初めての育児でどうしていいかわからない。育児書を読みながら一人で悩みを抱え込んでいました
- 子供を寝かしつけて、その間に夕食の準備。急がなければという気持ちと裏腹に、ついお酒に手が出てしまう
- 最初は、酎ハイ350ml1本だったのが、やがてストロング缶(9%)500ml3本に
お子さんが小学校低学年のキッチンドリンカーの架空体験談
子供が学校に行っている間に、家事と独身時代仕事で覚えたWebデザインの在宅ワークをすませる。

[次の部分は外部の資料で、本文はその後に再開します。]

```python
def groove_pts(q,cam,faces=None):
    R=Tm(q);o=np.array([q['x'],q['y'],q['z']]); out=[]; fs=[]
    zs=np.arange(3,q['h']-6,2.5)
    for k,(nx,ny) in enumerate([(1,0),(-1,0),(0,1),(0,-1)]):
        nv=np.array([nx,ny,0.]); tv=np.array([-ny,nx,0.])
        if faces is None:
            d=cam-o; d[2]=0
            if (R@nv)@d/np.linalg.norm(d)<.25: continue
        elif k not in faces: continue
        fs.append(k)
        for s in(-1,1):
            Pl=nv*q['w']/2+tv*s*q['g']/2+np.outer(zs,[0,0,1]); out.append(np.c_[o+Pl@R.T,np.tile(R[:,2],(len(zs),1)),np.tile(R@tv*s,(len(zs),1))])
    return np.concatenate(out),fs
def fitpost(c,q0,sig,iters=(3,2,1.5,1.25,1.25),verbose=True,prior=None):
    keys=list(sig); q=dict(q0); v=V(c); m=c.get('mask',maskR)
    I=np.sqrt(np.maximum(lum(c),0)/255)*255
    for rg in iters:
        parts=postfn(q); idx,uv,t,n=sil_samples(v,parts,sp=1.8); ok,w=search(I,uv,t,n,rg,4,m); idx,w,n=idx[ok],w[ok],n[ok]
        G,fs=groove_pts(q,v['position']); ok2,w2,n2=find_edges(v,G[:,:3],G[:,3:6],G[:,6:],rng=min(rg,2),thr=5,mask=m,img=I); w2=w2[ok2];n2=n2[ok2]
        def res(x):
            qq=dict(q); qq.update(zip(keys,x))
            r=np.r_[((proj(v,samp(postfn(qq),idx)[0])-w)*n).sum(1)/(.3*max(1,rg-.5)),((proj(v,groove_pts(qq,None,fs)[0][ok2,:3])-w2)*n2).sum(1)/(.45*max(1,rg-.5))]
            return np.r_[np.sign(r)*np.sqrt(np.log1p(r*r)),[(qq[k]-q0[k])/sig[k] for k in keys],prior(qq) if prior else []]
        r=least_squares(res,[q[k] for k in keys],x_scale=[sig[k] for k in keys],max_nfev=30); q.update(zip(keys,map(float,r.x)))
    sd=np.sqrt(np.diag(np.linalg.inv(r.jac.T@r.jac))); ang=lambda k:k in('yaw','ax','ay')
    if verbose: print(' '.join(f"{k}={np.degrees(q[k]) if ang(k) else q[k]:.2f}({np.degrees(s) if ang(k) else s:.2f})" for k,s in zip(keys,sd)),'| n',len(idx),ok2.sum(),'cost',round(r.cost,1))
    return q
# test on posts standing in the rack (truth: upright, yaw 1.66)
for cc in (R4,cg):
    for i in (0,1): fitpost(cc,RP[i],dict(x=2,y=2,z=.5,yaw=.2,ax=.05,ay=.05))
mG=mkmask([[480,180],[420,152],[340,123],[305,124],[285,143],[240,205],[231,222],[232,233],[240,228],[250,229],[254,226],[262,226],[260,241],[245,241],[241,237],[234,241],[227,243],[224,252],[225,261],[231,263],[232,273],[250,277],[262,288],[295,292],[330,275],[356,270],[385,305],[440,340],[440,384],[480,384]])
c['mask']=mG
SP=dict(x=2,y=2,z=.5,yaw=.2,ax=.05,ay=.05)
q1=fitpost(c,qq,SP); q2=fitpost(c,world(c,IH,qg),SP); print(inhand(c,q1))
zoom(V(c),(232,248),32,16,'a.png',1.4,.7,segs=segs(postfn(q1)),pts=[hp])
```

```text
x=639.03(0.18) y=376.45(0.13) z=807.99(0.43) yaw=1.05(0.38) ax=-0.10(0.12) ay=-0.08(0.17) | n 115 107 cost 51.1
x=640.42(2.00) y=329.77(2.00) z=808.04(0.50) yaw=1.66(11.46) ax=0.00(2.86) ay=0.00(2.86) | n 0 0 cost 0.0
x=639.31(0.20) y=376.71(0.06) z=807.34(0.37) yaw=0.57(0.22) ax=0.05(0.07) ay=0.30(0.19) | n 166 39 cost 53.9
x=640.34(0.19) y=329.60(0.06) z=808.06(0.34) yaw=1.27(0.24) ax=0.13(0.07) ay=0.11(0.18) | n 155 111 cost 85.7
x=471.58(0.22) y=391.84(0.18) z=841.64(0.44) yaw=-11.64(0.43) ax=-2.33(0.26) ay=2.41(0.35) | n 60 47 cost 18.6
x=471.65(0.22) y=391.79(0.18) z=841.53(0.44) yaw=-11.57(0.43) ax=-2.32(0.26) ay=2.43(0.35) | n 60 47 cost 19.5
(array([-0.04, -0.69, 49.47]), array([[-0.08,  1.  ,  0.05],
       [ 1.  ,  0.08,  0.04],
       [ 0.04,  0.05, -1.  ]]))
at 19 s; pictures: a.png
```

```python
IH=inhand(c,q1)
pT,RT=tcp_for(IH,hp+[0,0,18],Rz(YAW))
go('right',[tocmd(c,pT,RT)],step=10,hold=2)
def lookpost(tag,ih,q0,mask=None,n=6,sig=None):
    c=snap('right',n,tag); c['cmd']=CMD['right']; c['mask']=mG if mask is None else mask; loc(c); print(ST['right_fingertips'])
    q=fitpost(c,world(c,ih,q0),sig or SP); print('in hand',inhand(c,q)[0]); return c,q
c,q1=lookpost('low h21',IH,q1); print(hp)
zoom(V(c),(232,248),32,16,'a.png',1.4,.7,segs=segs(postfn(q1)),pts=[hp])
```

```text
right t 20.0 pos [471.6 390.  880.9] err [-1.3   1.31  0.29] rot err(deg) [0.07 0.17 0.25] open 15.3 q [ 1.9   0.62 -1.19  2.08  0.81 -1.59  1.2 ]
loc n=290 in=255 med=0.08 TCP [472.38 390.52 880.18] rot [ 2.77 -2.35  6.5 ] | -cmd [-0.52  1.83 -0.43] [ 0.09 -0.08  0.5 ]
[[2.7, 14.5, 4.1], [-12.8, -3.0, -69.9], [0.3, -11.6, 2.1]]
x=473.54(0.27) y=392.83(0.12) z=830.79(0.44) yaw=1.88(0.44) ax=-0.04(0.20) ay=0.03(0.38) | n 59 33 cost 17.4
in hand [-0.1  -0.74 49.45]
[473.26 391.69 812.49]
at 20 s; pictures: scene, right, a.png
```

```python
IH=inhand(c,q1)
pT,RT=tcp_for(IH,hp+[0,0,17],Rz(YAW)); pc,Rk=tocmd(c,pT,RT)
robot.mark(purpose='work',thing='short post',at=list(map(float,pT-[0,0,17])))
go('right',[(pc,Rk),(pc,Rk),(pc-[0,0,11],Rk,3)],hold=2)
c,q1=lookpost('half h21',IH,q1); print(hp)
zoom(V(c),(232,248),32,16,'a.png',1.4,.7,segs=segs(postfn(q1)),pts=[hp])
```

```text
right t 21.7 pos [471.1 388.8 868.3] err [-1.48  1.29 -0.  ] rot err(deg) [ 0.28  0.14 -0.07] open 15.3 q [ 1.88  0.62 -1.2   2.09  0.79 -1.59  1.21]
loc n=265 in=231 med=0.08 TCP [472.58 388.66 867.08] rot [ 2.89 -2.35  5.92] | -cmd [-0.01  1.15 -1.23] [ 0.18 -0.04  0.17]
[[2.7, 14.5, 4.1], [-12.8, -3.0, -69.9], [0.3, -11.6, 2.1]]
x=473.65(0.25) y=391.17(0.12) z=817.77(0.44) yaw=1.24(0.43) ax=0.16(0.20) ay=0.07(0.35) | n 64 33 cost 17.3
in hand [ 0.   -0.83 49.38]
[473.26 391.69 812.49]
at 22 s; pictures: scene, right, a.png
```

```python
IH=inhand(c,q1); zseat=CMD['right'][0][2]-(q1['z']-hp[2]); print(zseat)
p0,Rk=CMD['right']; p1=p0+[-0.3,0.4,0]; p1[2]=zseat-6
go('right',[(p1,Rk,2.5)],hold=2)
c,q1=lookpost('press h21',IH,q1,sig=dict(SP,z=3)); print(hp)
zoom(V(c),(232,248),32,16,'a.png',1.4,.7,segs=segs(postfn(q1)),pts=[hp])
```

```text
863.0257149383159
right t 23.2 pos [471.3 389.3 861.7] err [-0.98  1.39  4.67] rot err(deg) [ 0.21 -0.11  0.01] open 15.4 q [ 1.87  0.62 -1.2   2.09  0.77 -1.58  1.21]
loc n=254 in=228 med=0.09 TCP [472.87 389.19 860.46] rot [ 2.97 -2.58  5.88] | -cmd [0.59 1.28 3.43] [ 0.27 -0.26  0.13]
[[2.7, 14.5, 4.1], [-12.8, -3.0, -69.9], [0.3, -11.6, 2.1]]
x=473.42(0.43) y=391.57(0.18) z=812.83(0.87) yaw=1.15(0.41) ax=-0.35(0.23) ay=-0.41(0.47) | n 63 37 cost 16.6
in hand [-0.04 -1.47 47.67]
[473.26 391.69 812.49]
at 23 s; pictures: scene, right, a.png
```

夫からは仕事はしないでくれと言われていた。しかし昔から打ち込んでいた仕事ができなくなるのは、とてもつらかった
- ランサーズやクラウドワークスからの受注なので収入はわずかだが充実感はあった。
- 最初は食事を作りながらだったが、そのうち食後も
- 子供をお風呂に入れられず、夫に説教されるようになる
- やがて仕事も家事も子育てもできなり、苦しさを忘れようと酔いつぶれるようになった。
そもそもキッチンドリンカーはほろ酔い状態で家事はできるのか?
冒頭でも書きましたが、
- お酒を飲みながら家事をすると問題があるのではないか?
- そもそも酔っていて家事ができるのか?
もちろん飲まないほうがいいのにきまっています。

しかし「少し飲んだ方が家事がはかどる」とよく聞きます
料理だけでなく、洗濯、掃除、子供の世話など。

飲みすぎればダメだけど、ほろ酔い状態のほうがうまくいくよ
以下の記事でほろ酔い状態では頭の回転が速くなる?」と書きました。「少しの家事ならお酒を飲んでいても可能かもしれない?」ことを裏づけるかもしれません。

キッチンドリンカーは短期間で依存症になる
女性の体質はアルコールに弱い
女性の身体はお酒に弱いです。
- 肝硬変は男性より10歳以上も若く、飲酒量も半分程度であると研究で示されています。
- 女性の体と肝臓は小さいのでアルコールの分解スピードが遅くなります。
- 女性は体脂肪が多く、体内の水分量が男性より少ないので、血中アルコール濃度が高くなります。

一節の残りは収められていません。